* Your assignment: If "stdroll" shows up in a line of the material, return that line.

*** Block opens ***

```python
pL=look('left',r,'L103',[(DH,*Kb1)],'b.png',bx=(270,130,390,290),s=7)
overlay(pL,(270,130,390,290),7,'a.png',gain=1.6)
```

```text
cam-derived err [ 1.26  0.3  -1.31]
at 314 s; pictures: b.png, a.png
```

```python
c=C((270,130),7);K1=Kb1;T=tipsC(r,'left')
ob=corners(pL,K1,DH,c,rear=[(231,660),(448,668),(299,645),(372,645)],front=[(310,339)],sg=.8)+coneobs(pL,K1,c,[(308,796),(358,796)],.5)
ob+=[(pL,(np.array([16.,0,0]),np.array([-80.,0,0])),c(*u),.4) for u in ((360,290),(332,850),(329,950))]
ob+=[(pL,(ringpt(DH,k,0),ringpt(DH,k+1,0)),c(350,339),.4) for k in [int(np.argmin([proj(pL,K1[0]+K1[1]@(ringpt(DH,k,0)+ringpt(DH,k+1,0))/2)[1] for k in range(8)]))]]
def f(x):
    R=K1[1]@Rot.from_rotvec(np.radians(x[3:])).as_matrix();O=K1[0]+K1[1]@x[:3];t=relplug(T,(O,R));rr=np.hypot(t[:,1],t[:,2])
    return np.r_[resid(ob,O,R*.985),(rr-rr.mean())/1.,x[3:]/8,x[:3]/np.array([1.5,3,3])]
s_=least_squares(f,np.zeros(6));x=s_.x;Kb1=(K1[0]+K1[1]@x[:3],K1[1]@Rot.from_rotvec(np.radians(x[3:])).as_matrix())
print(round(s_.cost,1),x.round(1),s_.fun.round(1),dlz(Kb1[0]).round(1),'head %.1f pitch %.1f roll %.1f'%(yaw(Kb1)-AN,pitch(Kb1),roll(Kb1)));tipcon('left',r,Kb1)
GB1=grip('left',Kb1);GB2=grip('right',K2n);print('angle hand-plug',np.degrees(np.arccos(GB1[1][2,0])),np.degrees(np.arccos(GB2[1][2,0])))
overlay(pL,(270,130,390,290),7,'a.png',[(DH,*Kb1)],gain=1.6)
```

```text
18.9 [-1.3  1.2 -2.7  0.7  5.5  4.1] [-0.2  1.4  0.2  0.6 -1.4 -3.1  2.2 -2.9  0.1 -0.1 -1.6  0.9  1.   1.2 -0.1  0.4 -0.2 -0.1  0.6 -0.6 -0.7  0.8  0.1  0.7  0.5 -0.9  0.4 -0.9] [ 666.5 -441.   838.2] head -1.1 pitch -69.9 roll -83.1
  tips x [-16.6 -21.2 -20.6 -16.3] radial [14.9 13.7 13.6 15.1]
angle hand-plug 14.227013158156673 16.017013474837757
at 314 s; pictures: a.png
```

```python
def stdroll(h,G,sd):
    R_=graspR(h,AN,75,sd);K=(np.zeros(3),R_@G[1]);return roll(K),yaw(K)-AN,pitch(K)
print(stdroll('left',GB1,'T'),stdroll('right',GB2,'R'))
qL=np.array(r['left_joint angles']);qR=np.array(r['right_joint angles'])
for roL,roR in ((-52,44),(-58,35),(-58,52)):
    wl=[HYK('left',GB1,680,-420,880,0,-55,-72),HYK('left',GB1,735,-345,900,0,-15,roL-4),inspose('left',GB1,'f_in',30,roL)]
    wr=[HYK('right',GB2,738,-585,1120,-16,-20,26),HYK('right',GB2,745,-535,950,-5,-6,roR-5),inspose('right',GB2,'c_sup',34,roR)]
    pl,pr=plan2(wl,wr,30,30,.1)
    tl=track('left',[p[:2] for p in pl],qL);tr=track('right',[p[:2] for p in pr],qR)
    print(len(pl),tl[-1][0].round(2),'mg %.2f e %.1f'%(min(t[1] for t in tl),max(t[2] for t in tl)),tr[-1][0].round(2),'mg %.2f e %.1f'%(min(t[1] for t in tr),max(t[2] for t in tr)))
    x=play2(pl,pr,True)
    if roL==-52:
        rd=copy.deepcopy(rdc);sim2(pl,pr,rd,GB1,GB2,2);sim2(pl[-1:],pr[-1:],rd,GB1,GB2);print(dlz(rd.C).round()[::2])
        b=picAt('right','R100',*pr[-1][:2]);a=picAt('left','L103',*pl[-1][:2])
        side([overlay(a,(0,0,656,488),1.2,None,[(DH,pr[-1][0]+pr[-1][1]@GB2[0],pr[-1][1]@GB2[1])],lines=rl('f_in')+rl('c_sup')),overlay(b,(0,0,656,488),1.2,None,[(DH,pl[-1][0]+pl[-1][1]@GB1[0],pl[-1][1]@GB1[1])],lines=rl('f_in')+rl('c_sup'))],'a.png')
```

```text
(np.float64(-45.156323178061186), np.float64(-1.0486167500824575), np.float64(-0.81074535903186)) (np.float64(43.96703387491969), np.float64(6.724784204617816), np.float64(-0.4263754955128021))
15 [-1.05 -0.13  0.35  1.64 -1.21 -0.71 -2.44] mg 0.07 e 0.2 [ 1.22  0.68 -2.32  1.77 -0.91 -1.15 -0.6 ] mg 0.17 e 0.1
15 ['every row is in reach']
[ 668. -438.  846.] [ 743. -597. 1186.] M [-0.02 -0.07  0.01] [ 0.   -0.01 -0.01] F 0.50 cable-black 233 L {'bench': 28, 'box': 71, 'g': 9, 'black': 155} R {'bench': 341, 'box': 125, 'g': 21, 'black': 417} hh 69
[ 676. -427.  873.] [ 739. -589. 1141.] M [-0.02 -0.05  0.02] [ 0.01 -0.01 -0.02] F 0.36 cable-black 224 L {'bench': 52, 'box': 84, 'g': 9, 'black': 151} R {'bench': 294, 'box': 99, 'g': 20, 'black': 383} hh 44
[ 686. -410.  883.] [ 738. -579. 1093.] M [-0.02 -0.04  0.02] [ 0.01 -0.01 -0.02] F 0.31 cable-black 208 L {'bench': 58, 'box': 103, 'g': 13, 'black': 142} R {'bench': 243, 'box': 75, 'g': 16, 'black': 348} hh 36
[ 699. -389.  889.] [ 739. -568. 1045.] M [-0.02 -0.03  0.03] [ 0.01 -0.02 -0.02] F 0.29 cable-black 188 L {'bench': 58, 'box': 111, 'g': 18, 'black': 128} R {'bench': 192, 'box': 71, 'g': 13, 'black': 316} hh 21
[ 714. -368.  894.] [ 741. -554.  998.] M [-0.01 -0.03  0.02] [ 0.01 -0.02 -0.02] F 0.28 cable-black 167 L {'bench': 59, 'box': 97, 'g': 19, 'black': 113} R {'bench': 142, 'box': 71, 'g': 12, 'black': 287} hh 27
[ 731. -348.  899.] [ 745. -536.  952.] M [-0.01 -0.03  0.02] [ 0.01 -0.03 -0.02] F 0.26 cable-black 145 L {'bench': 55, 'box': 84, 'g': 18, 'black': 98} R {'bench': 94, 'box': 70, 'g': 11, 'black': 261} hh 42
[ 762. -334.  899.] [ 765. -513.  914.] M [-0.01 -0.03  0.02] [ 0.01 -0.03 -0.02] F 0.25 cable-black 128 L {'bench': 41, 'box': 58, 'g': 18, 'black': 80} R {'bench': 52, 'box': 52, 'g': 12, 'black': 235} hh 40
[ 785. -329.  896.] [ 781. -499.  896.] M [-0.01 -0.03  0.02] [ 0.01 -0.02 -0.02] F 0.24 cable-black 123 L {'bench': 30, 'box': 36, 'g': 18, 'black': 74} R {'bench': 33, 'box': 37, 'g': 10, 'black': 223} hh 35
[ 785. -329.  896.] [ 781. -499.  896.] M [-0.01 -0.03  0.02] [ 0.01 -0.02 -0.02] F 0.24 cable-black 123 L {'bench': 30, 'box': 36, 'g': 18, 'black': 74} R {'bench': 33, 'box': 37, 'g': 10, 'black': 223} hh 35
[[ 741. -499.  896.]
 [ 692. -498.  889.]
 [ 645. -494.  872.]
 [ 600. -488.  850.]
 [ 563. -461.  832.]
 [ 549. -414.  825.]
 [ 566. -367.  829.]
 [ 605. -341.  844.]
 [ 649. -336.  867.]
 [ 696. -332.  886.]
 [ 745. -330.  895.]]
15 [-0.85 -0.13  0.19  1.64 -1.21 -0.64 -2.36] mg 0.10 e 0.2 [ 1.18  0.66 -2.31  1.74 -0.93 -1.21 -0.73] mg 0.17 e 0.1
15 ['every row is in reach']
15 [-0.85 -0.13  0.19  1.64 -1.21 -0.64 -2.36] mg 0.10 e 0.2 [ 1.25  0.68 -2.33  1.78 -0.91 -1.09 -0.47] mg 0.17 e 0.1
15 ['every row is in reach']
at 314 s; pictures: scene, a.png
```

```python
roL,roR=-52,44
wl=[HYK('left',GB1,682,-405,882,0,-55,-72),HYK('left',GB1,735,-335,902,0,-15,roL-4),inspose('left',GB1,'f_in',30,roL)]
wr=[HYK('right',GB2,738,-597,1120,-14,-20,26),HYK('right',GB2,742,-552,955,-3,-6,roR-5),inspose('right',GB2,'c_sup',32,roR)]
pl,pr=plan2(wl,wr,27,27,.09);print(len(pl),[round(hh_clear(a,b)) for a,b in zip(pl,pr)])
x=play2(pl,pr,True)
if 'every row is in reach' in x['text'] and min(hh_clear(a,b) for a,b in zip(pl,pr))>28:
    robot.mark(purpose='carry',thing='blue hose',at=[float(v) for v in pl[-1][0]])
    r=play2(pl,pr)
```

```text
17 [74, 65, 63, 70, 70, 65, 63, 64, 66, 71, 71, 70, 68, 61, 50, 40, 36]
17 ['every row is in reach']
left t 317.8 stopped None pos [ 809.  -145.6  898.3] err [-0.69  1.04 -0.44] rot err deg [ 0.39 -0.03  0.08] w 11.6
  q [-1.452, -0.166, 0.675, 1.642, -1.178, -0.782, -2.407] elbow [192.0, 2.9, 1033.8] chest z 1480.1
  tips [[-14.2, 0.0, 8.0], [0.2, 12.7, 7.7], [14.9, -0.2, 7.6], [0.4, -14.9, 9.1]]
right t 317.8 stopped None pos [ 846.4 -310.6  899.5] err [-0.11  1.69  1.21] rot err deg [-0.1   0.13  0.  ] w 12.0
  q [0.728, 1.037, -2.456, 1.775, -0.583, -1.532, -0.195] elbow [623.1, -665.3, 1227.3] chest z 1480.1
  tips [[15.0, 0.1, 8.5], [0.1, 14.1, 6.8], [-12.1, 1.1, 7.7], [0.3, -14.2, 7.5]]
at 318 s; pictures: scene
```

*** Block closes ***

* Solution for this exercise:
def stdroll(h,G,sd):
print(stdroll('left',GB1,'T'),stdroll('right',GB2,'R'))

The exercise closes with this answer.